ぺんじん

オオカミの家のぺんじんのレビュー・感想・評価

オオカミの家(2018年製作の映画)
4.2
これぞジ・アート系映画!少女な不安な気持ちが家の壁面に表現されてゆく様は狂気に満ちていて素晴らしい。
かつてチリにあったドイツ系の農民コミューン。そこから逃げ出した女の子の不安と妄想が壁に映し出されていく様子はペンキがドロドロ流れていく感じもあって狂気!オープニングで一見コミューン紹介ビデオみたいになっている所も不気味だね!

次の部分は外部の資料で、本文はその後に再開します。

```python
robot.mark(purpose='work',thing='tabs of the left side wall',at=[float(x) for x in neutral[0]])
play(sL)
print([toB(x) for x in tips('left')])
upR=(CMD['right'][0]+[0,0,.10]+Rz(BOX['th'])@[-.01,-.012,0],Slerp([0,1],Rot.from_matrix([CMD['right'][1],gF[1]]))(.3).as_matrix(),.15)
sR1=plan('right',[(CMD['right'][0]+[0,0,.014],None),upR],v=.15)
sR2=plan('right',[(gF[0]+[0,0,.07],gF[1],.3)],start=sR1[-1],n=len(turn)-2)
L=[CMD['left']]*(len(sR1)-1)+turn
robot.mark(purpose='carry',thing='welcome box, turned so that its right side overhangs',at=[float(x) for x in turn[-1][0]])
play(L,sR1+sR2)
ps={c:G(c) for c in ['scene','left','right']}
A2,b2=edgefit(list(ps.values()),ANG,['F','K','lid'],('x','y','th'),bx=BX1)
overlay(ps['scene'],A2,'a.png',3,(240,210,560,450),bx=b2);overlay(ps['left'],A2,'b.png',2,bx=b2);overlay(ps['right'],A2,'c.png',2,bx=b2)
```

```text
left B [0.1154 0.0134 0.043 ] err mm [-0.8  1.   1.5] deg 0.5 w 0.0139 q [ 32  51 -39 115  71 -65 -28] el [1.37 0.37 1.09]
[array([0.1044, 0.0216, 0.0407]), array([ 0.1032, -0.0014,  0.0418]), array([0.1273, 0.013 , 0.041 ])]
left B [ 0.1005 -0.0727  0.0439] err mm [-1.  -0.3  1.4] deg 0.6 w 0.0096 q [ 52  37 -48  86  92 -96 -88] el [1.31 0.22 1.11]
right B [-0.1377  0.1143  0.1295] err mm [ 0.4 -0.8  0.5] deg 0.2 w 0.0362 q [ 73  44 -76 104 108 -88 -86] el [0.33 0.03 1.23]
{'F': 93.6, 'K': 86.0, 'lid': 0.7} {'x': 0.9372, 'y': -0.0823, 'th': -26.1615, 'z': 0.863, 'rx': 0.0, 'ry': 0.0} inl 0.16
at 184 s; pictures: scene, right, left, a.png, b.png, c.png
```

ペンキで壁に絵を描いてはそれを塗り潰してアニメーションにしていく感じは本当に途方もない時間が掛かっただろうなと思う。紙人形を少しずつ作ってアニメーションにしたり、逆再生も使っているので本当に労力が凄い…「オオカミ」に襲われまいとして、閉じられた空間で2匹の豚と共同生活しようとする女の子の不安に満ちた心情がそのまま気持ち悪い壁のアニメーションに表現されているは本当に凄みがある…
アート的には面白いんだけど、最初から最後まで狂気に満ちているので抑揚が無くてちょっと単調かなと感じてしまう部分はある。なんかトリエンナーレとかで見たことあるような感じ。
ただこの迫力のある気持ち悪いアニメーションはまさに唯一無二!狂気の表現の裏にコミューンの政治的抑圧を感じさせるとこも素晴らしい。まさに目を開けたまま見る悪夢だ!